10. If an EMT panics, they could kill a patient and lose their job. She's also had plenty of experience with stressful/scary situations at this point, so it makes sense that she wouldn't really panic much anymore.
11. Yes, she is "seasoned" because she's had experience diving into life-and-death situations without fear already. She *has* to be fearless because there are lives on the line and they are counting on her staying strong and calm in order for her to find them and save them.
So I personally disagree with her being a "Mary Sue," but still, thank you for sharing your opinion. Genuinely, it's nice to see people really look at and discuss the lore. :)
To your section 3 I would like to say that if you create business or hobby related activity with someone and build something up and your business partner dies, there is always routine questioning and such. Here could've also been another spot where someone could've blamed her anyway and create rivalry. Would this be best choice in terms of writing? Not really, you would need to establish bit more for it to make sense to the reader who would've done it and why but I am showing examples where she could've had rivalry or pushback from people but every turn she is written that she doesn't have any.

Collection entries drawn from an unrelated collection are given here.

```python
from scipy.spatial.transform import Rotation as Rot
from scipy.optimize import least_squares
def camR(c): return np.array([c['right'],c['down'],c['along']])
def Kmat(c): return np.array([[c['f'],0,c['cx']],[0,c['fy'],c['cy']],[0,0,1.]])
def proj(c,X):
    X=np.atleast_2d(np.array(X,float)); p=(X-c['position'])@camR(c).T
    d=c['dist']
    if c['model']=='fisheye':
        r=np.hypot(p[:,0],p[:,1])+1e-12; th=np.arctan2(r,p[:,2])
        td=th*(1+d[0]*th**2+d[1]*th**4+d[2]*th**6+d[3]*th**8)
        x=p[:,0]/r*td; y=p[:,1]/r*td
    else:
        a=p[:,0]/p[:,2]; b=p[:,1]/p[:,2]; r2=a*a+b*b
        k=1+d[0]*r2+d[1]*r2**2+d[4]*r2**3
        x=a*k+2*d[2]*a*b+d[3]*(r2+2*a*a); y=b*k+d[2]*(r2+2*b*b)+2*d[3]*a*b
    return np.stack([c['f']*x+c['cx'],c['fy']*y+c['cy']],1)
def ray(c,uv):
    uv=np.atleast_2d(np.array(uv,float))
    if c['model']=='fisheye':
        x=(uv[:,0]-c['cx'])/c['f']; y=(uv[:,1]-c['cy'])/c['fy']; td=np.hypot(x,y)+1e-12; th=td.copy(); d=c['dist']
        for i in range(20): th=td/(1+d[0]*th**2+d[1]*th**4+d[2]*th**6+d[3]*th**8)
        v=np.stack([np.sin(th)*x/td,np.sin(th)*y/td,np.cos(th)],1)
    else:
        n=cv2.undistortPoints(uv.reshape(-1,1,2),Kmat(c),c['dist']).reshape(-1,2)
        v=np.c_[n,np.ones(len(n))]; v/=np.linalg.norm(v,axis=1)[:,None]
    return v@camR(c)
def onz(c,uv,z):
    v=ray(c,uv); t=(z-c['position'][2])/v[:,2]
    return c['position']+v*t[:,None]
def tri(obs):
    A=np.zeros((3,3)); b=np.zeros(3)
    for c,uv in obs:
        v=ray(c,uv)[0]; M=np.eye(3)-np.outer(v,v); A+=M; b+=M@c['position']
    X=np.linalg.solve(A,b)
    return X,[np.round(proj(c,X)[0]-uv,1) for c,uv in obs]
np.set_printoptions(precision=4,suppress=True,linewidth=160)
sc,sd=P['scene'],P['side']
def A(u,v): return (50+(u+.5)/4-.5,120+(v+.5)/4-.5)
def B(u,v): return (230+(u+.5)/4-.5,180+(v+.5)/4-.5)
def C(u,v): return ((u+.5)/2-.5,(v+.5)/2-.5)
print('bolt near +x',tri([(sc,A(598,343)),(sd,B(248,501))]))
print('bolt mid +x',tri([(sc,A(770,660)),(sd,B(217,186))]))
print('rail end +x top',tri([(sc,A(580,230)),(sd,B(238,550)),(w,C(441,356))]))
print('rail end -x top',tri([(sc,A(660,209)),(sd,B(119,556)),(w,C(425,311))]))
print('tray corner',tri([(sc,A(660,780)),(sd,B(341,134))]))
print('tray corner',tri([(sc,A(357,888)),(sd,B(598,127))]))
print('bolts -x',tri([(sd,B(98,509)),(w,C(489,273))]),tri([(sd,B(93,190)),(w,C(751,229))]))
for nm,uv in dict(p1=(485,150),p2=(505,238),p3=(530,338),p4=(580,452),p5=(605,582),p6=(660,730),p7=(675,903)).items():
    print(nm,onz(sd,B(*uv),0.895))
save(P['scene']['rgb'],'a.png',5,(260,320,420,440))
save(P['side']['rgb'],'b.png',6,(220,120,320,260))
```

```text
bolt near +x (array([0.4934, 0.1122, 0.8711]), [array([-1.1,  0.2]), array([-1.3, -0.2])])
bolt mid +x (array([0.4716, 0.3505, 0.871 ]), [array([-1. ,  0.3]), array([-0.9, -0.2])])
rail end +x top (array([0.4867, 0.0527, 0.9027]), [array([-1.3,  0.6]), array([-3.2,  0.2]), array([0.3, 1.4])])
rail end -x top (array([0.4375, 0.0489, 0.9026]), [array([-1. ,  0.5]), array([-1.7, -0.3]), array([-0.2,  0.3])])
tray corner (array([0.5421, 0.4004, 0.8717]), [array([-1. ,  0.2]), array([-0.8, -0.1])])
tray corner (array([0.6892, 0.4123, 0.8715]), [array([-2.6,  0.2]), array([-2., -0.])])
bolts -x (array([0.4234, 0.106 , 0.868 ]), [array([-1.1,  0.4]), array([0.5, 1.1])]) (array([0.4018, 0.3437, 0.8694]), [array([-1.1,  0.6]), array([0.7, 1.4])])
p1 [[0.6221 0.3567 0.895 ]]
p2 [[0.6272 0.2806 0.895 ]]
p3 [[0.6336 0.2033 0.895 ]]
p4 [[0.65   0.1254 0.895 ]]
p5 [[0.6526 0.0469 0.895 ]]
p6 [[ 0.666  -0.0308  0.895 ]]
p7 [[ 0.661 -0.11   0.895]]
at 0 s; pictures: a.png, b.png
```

And your section 4, I would ask her to at least take some time off than make radical decisions based on drastic happenings. Taking time off is always better than straight up drop off. If after time off she would feel like she still wants to do it, she can do it.
Rest of the sections you can always argue that they make sense but Mary Sue is a character without weakness' or character flaws. Even if they make sense, she is still in my opinion missing weakness', flaws, rivalry, pushback. She succeeds everything she does exceptionally well, she is handed things she needs and she is liked by literally everyone involved in the lore. These, flawless and succeeds in everything she does, are key ingredients to have Mary Sue character. Going through terrible event doesn't exclude character automatically not being Mary Sue, it's about the character.
"OH NO WHY ISN'T MY PERFECT LIFE STILL PERFECT EVEN HERE?!"
Also I agree that characterisation & lore are important for survivors. There's no difference at all between them in game, so their aesthetics/the stories in our heads are all there is.